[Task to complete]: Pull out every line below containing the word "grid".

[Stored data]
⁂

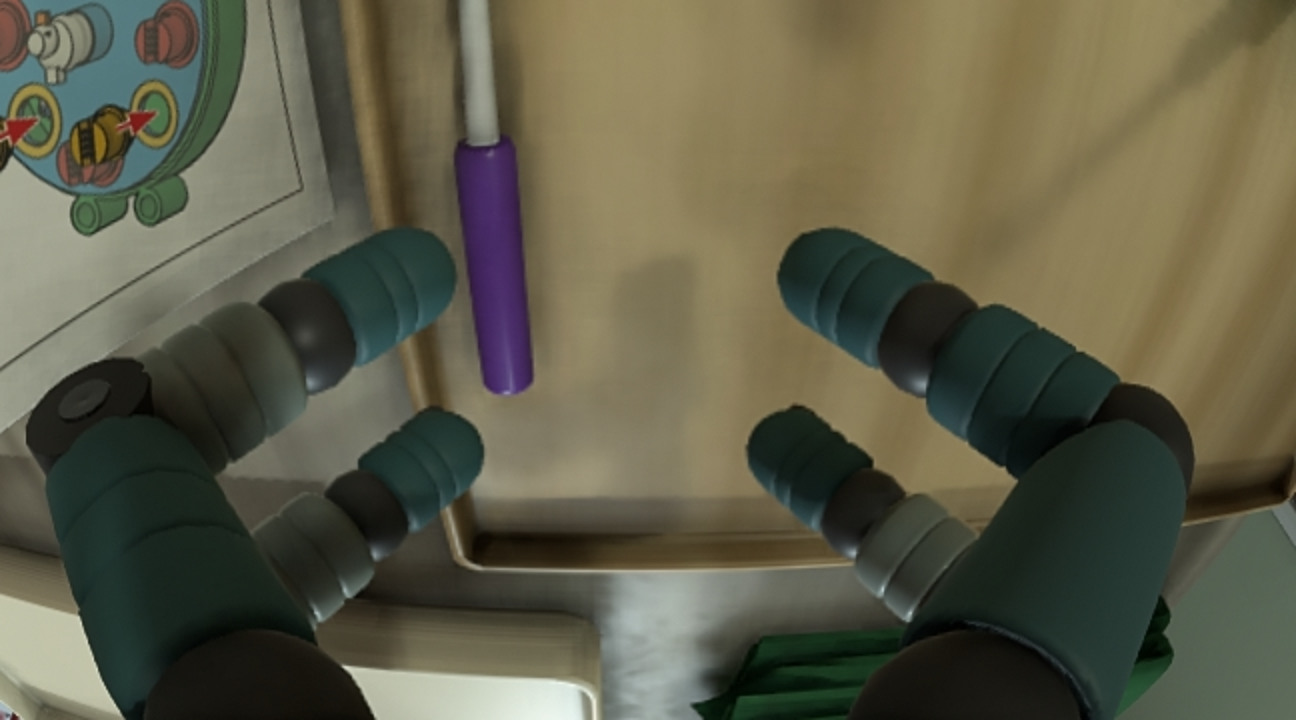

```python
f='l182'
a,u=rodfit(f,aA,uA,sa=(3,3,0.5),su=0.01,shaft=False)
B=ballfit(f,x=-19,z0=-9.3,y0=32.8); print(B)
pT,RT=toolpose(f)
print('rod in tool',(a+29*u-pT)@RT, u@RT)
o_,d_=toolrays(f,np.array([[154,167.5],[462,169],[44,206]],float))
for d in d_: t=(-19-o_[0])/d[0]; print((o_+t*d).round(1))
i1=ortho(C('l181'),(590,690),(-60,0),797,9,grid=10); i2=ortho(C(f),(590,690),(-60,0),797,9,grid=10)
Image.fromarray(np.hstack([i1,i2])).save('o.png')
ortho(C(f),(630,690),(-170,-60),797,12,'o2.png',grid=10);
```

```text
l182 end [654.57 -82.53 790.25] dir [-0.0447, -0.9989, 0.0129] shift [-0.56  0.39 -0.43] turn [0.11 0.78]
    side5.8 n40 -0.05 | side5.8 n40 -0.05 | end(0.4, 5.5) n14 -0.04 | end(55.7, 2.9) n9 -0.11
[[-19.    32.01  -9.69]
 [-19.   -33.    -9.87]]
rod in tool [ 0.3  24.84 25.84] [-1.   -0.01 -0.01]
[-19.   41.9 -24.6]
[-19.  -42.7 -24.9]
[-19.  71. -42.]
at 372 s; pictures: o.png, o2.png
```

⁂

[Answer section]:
i1=ortho(C('l181'),(590,690),(-60,0),797,9,grid=10); i2=ortho(C(f),(590,690),(-60,0),797,9,grid=10)
ortho(C(f),(630,690),(-170,-60),797,12,'o2.png',grid=10);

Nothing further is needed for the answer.